The same environmental factors that affect the insect pests can affect their predators and parasites resulting in an escalated, aggressive mode of hyper parasitism. At higher temperature, aphids have been shown to be less responsive to the aphid alarm pheromone, they release when attacked by predators and parasitoids resulting in potential increase of pest control.
Term Paper # 14. Effect of Rising CO2 Levels on Crops:
Usually CO2 impacts on insects are thought to be indirect as impact on insect damage result from changes in the host crop. It has been observed that the soyabean grown in elevated CO2 atmosphere had 57 per cent more damage from insects than those grown in present day atmosphere. It is assumed that measured increases in the level of simple sugars in the soyabean level may have stimulated the additional insects feeding.

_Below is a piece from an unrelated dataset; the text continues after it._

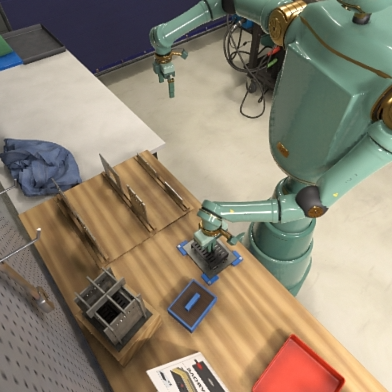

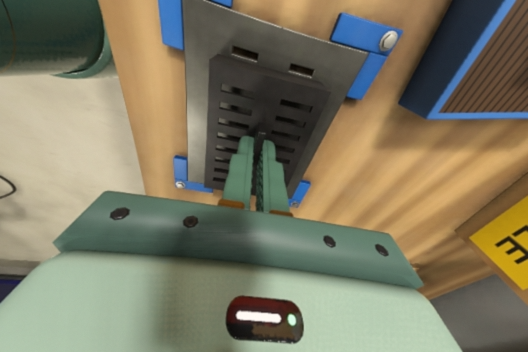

Recently, free air gas concentration enrichment (FACE) technology was used to create an atmosphere with CO2 and O2 concentration similar to what climate change models predict for the middle of the 21st century. Researchers have observed that insects sometimes feed more in leaves that have a lowered nitrogen content in order to obtain sufficient nitrogen for their metabolism. Increased carbon to nitrogen ratios in plant tissue resulting from increased CO2 levels may slow insect development and increase the length of life stages vulnerable to attack by parasitoids.
Effect on Farmers:
As entomologists expect that insects will expand their geographic range and increase reproduction rates along with over wintering success, farmers will confront more types and higher number of insects to manage. This in turn means more round of insecticide spray as compared to the present time. Moreover, some classes of pesticide e.g. pyrethroids and spinosad have been shown to be less effective in controlling insects at higher temperatures.
With more insecticide applications being predicted, the probability of applying a given insecticide in a season will increase and hence the risk of developing insecticide resistance is catapulted. Cultural practices adopted by the farmers will also undergo certain changes.
For example, using crop rotation as an insect management strategy could be less effective with earlier insect arrival or increased over wintering of insects. Row covers used for insect exclusion might have to be removed earlier to prevent crop damage by excessive temperature under the covers.
Term Paper # 15. Remarks on the Impact of Climate Change on Crops:
Climate change effects are challenging to investigate but are potentially of great importance. Hence, the topic has been reviewed and researched upon, continuously. Increased focus has been diverted towards how a changing environment affects evolution of pest and several question have cropped up – which pest characteristics (such as, frequency of generation and proportion of sexual reproduction) affect the rate of adaptation in both host and pest population?
Are invasive plant species better able to adapt to climate change and move to new areas rapidly, leaving the pest behind? Keeping these questions at the back drop, it is known that climate change will alter the suitability of crops and other plants for certain locations.
However, information gathered so far has been fragmented and a comprehensive analysis of climate change impact on biotic stress is limiting with the present knowledge base. Apart from the technical constraints, the most significant bottleneck to climate change impact assessment is the inability to predict how technological and socioeconomic forces will interact with atmospheric, climate and biological factors to shape the future agriculture.
The land use pattern change in response to market demands, transgenic technology and new chemicals for pest management are perhaps more priority area in agricultural research, but climate change and climate variability add another layer of complexity and uncertainty onto a system that is already exceedingly difficult to manage.